Sekaa Teruna Desa Adat Ole, Desa Marga Dauh Puri melaksanakan prosesi mengarak ogoh-ogoh saat Hari Raya Pengrupukan/Foto: darma
SEHARI sebelum Nyepi Tahun Isaka 1947, Umat Hindu di Bali merayakan Hari Pengerupukan pada, Jumat 28 Maret 2025. Pengerupukan adalah ritual penting yang dilakukan oleh umat Hindu di Bali sebelum Hari Raya Nyepi. Masyarakat Hindu di Bali melakukan serangkaian upacara dan tradisi untuk membersihkan lingkungan dari pengaruh buruk dan menyambut tahun baru dengan pikiran dan hati yang bersih
Prof. Dr. Drs. Ketut Sumadi, M.Par. mengarakan, pada Hari Pengrupukan umat Hindu melaksanakan prosesi mengarak ogoh-ogoh (patung raksasa). Mengarak Ogoh-ogoh sejalan dengan pemahaman teori Interaksionisme simbolik, Ogoh-ogoh dianalogikan sebagai wujud bhuta kala (kekuatan penguasa waktu).

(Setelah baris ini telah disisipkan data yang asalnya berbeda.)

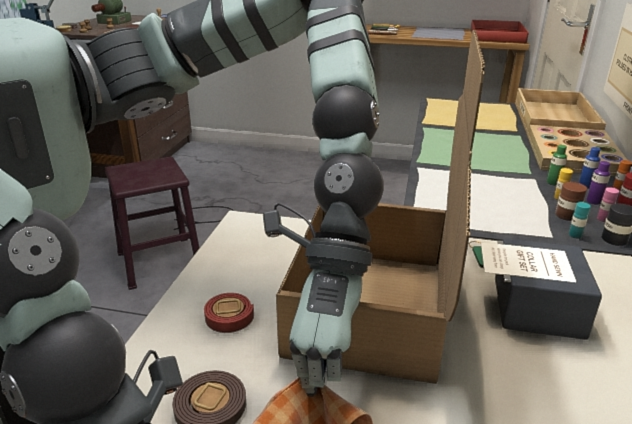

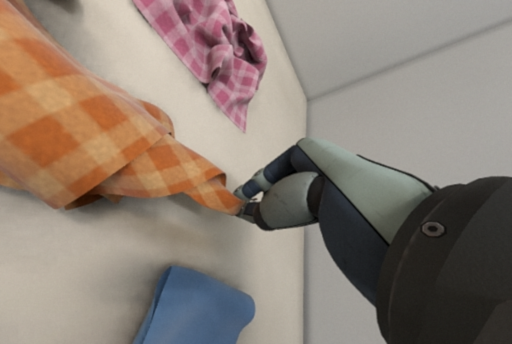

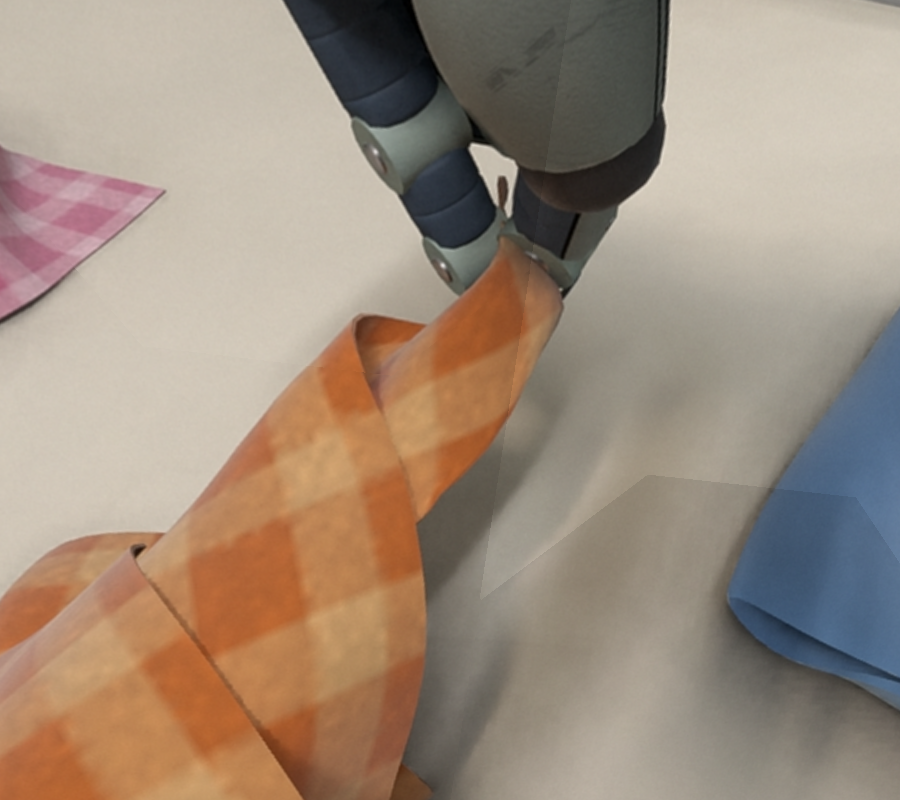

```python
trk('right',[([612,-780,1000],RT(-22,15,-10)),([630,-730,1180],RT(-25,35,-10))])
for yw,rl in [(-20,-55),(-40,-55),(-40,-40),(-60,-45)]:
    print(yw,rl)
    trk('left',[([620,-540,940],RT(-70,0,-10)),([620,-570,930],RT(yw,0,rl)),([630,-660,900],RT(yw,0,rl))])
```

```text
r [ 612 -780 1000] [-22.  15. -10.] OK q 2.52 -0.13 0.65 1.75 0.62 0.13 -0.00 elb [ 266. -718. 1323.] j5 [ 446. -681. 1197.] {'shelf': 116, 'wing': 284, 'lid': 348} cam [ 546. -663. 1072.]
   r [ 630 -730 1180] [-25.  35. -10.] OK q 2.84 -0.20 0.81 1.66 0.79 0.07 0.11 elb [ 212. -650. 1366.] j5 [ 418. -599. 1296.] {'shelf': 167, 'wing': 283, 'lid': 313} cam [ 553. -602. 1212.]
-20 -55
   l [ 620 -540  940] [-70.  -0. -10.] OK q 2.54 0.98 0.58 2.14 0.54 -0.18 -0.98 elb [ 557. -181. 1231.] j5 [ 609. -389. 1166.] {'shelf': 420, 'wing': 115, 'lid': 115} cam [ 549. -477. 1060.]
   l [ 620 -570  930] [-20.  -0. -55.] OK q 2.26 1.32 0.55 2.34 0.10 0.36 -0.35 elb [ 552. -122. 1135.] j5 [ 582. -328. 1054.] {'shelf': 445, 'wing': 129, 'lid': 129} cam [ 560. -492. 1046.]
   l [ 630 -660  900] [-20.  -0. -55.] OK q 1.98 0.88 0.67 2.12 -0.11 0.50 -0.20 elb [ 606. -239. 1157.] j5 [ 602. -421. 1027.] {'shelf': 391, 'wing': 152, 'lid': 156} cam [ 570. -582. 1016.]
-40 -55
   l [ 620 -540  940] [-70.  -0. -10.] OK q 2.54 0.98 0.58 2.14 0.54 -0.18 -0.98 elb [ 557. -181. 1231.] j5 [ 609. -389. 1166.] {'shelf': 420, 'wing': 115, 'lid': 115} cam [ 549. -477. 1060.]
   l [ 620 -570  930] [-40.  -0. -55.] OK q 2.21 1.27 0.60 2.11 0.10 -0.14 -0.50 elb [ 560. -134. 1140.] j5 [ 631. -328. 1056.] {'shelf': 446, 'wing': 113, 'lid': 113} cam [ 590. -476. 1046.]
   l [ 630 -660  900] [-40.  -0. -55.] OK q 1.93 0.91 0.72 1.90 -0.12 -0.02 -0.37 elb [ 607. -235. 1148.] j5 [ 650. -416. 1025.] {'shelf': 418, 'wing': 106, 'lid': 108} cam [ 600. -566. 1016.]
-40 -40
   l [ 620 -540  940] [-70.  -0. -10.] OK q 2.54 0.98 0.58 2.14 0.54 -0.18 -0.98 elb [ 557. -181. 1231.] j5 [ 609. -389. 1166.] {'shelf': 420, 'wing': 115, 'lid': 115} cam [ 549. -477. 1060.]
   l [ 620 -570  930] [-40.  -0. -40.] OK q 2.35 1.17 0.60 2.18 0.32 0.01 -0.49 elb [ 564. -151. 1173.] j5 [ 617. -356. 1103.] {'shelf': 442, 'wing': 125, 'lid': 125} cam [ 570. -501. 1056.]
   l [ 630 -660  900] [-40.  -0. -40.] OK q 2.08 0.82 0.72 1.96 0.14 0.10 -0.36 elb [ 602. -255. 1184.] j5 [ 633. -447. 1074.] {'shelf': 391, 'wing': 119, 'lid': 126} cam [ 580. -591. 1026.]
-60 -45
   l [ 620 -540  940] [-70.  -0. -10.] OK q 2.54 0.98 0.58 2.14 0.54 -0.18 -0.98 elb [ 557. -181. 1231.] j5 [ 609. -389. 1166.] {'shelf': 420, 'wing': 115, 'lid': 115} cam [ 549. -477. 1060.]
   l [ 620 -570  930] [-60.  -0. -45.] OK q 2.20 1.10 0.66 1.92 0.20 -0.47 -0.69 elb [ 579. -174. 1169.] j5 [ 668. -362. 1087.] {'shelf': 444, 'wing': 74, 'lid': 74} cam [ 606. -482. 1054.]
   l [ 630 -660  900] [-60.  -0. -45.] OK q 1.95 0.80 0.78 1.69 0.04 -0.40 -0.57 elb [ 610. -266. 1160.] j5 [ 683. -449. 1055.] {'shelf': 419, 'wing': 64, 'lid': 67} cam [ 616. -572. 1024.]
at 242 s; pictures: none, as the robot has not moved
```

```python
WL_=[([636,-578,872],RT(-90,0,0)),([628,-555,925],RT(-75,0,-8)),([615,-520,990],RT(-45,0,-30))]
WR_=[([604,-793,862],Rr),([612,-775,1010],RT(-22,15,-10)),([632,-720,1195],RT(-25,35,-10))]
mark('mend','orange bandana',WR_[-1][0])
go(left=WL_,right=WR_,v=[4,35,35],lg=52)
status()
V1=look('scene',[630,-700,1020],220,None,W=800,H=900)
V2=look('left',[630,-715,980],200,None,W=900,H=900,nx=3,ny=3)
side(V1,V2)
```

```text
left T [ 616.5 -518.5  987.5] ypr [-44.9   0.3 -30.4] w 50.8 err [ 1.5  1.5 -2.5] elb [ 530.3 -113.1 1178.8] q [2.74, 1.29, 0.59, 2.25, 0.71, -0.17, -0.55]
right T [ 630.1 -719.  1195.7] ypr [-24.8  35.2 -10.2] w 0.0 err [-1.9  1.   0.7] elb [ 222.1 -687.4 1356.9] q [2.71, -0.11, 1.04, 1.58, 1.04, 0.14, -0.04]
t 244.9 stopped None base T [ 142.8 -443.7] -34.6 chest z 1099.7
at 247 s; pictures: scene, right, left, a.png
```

“Ini, hendaknya dapat dimaknai sebagai upaya untuk mengendalikan sifat-sifat keraksasaan yang melekat pada diri sendiri dengan meningkatkan perbuatan baik berlandaskan dharma sesuai dengan waktu dan kondisi lingkungan di mana sedang berada,” katanya.

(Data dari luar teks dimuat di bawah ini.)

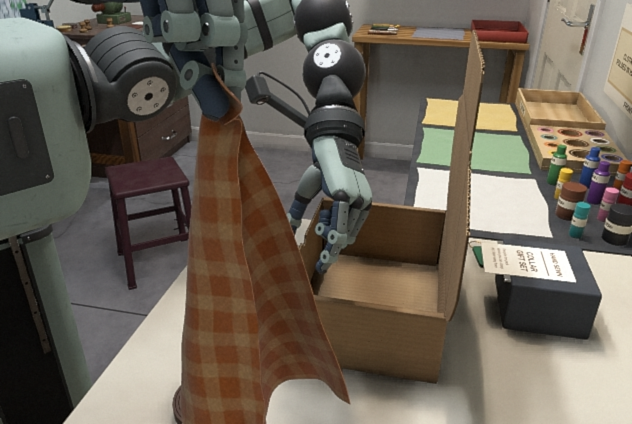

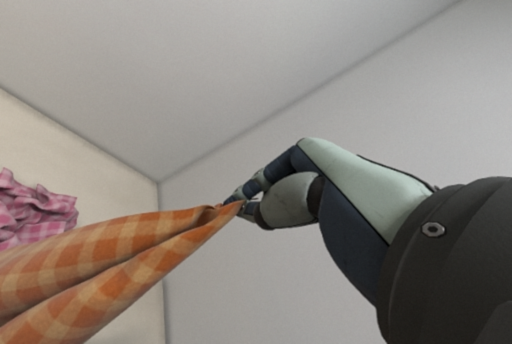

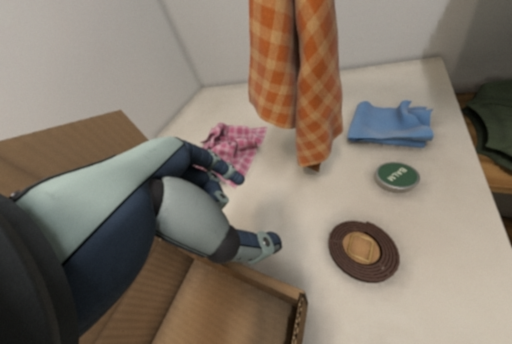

Mengarak ogoh-ogoh ibarat cermin bagi generasi muda penerus masa depan bangsa untuk bersikap sportif, kreatif, kolaboratif dan bijaksana menerima budaya global agar budaya bangsa tidak tergerus perilaku hedonis. Sedangkan bagi para pemimpin bangsa.
Para penegak hukum di negeri ini, agar tidak ragu-ragu menegakkan dan mewujudkan pembangunan berkelanjutan yang mensejahterakan masyarakat, para penegak hukum terus menjaga supremasi hukum, membrantas, menggiring serta memberi hukuman setimpal kepada “para raksasa” yang telah mengganggu kebahagiaan dan keharmonisan hidup masyarakat.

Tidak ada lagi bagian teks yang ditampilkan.